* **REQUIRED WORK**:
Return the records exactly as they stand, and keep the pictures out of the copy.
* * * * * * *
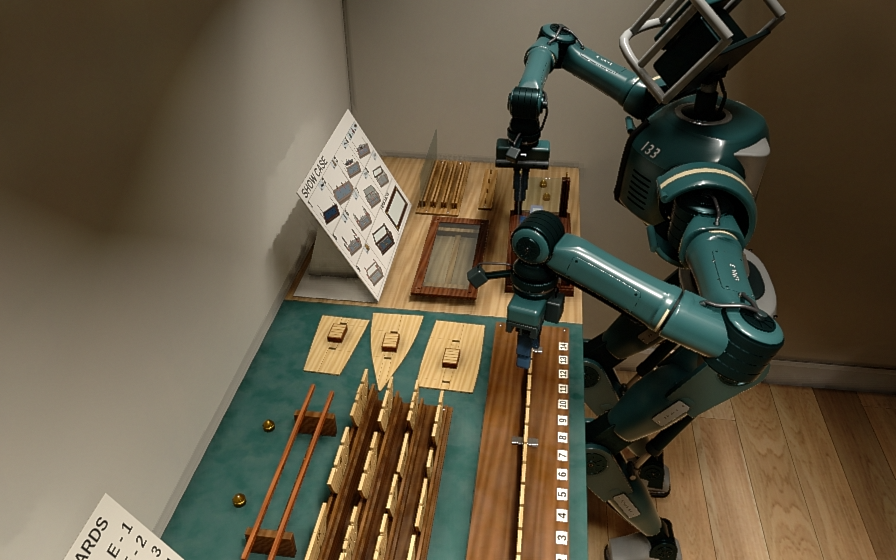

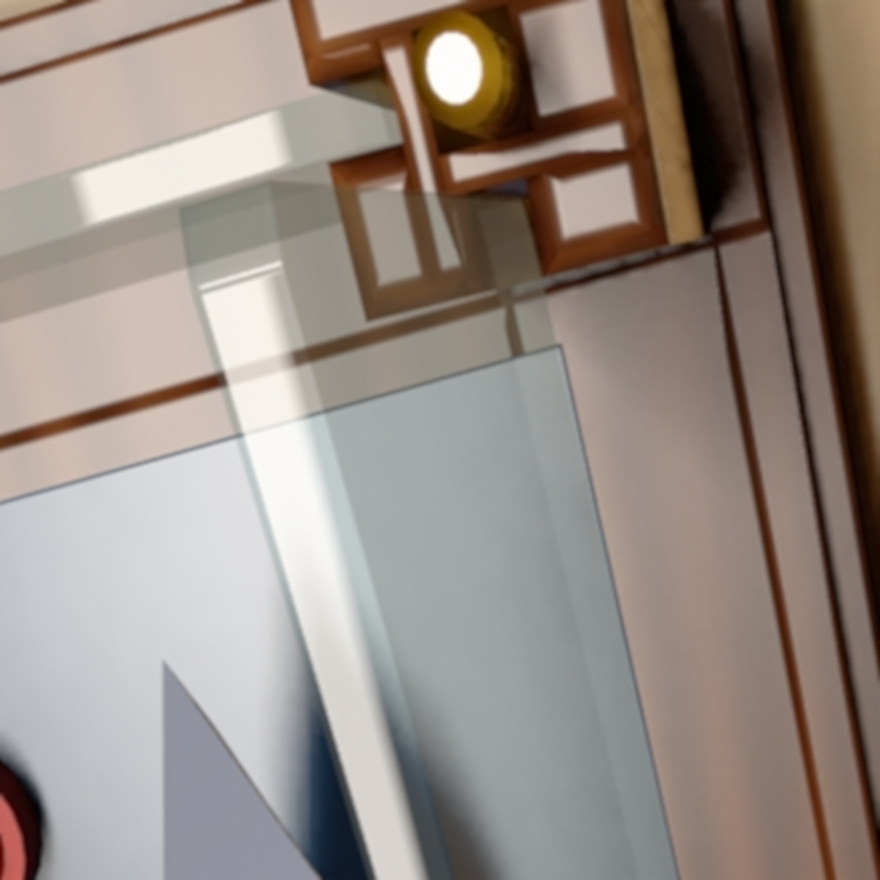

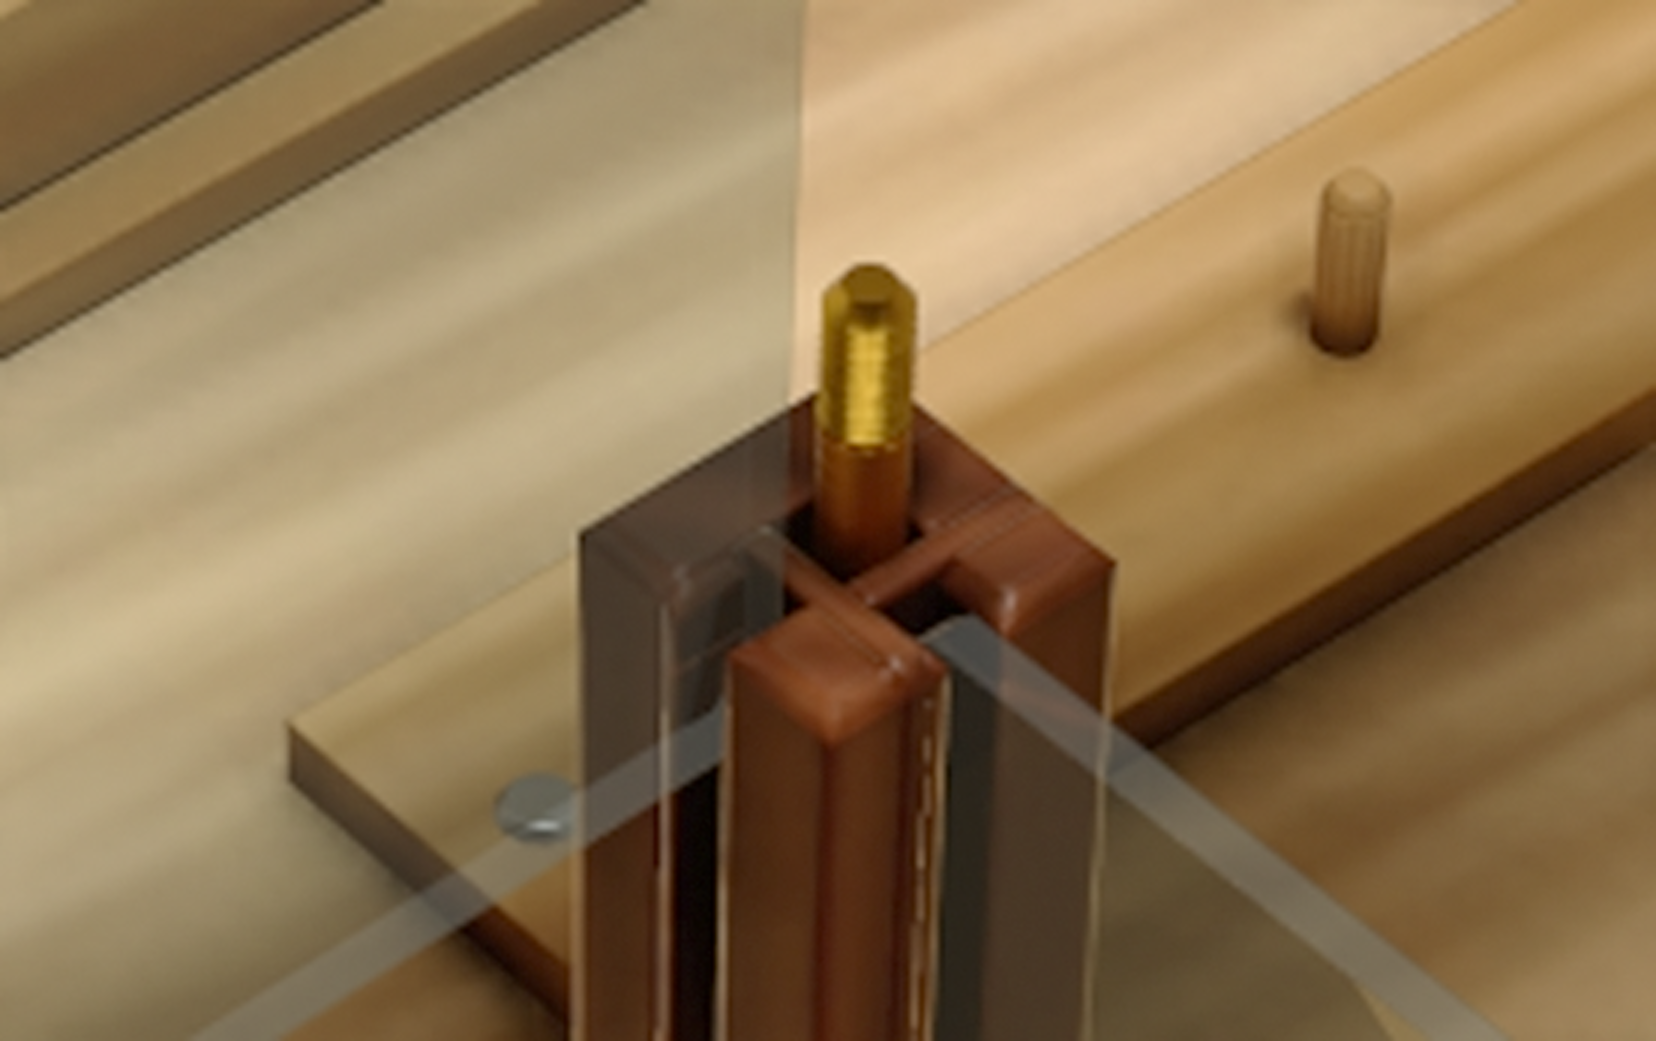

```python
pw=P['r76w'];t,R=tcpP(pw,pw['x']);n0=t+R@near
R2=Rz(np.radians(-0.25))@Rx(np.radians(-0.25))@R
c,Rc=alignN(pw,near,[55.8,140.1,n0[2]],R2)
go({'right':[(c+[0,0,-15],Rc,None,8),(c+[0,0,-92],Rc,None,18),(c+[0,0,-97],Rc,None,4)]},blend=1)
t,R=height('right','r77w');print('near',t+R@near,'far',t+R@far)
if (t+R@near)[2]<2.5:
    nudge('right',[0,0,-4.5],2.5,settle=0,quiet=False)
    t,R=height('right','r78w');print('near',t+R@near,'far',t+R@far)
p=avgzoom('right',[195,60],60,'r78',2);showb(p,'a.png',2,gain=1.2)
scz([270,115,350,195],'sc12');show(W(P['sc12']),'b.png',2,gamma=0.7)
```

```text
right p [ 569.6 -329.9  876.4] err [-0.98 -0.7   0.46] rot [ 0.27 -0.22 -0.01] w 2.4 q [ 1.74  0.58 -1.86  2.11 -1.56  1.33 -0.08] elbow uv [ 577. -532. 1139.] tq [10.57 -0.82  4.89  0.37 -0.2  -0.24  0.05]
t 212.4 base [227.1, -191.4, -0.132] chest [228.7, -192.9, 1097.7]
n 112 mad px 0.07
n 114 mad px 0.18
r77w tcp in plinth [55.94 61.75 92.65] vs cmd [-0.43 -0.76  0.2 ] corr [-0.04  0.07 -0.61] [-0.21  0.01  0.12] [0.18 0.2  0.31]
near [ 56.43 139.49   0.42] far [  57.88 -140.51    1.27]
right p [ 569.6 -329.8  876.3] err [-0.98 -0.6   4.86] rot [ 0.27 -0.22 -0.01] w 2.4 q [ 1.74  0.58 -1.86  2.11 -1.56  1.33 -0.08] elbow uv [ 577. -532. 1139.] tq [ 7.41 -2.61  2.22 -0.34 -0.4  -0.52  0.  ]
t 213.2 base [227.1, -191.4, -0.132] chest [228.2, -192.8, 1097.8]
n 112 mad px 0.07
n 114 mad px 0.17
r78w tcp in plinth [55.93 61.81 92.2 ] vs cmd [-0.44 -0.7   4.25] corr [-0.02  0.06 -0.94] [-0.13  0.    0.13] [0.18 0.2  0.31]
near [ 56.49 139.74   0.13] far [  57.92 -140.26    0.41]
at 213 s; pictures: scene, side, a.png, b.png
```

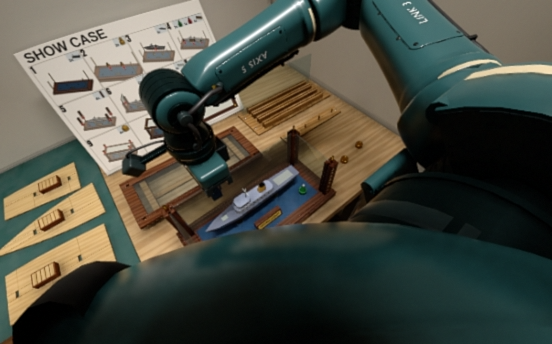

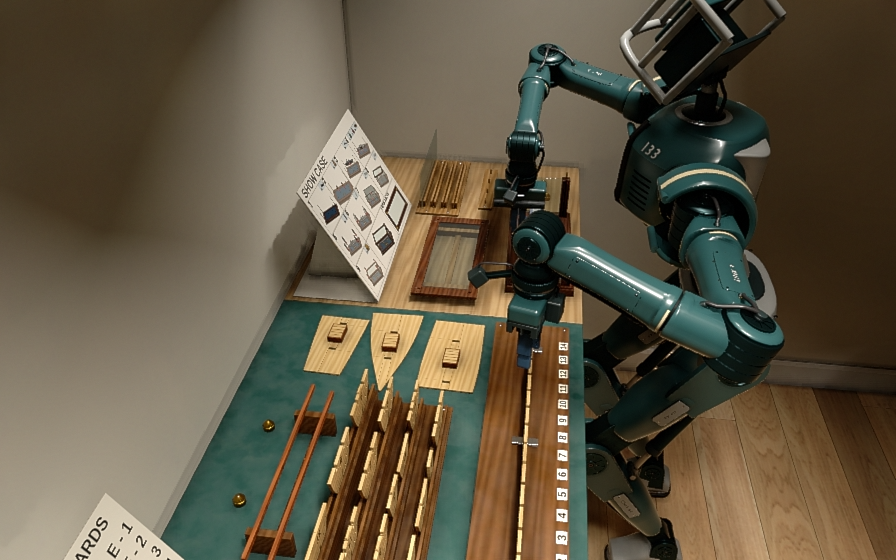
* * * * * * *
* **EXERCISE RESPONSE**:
```python
pw=P['r76w'];t,R=tcpP(pw,pw['x']);n0=t+R@near
R2=Rz(np.radians(-0.25))@Rx(np.radians(-0.25))@R
c,Rc=alignN(pw,near,[55.8,140.1,n0[2]],R2)
go({'right':[(c+[0,0,-15],Rc,None,8),(c+[0,0,-92],Rc,None,18),(c+[0,0,-97],Rc,None,4)]},blend=1)
t,R=height('right','r77w');print('near',t+R@near,'far',t+R@far)
if (t+R@near)[2]<2.5:
    nudge('right',[0,0,-4.5],2.5,settle=0,quiet=False)
    t,R=height('right','r78w');print('near',t+R@near,'far',t+R@far)
p=avgzoom('right',[195,60],60,'r78',2);showb(p,'a.png',2,gain=1.2)
scz([270,115,350,195],'sc12');show(W(P['sc12']),'b.png',2,gamma=0.7)
```

```text
right p [ 569.6 -329.9  876.4] err [-0.98 -0.7   0.46] rot [ 0.27 -0.22 -0.01] w 2.4 q [ 1.74  0.58 -1.86  2.11 -1.56  1.33 -0.08] elbow uv [ 577. -532. 1139.] tq [10.57 -0.82  4.89  0.37 -0.2  -0.24  0.05]
t 212.4 base [227.1, -191.4, -0.132] chest [228.7, -192.9, 1097.7]
n 112 mad px 0.07
n 114 mad px 0.18
r77w tcp in plinth [55.94 61.75 92.65] vs cmd [-0.43 -0.76  0.2 ] corr [-0.04  0.07 -0.61] [-0.21  0.01  0.12] [0.18 0.2  0.31]
near [ 56.43 139.49   0.42] far [  57.88 -140.51    1.27]
right p [ 569.6 -329.8  876.3] err [-0.98 -0.6   4.86] rot [ 0.27 -0.22 -0.01] w 2.4 q [ 1.74  0.58 -1.86  2.11 -1.56  1.33 -0.08] elbow uv [ 577. -532. 1139.] tq [ 7.41 -2.61  2.22 -0.34 -0.4  -0.52  0.  ]
t 213.2 base [227.1, -191.4, -0.132] chest [228.2, -192.8, 1097.8]
n 112 mad px 0.07
n 114 mad px 0.17
r78w tcp in plinth [55.93 61.81 92.2 ] vs cmd [-0.44 -0.7   4.25] corr [-0.02  0.06 -0.94] [-0.13  0.    0.13] [0.18 0.2  0.31]
near [ 56.49 139.74   0.13] far [  57.92 -140.26    0.41]
at 213 s; pictures: scene, side, a.png, b.png
```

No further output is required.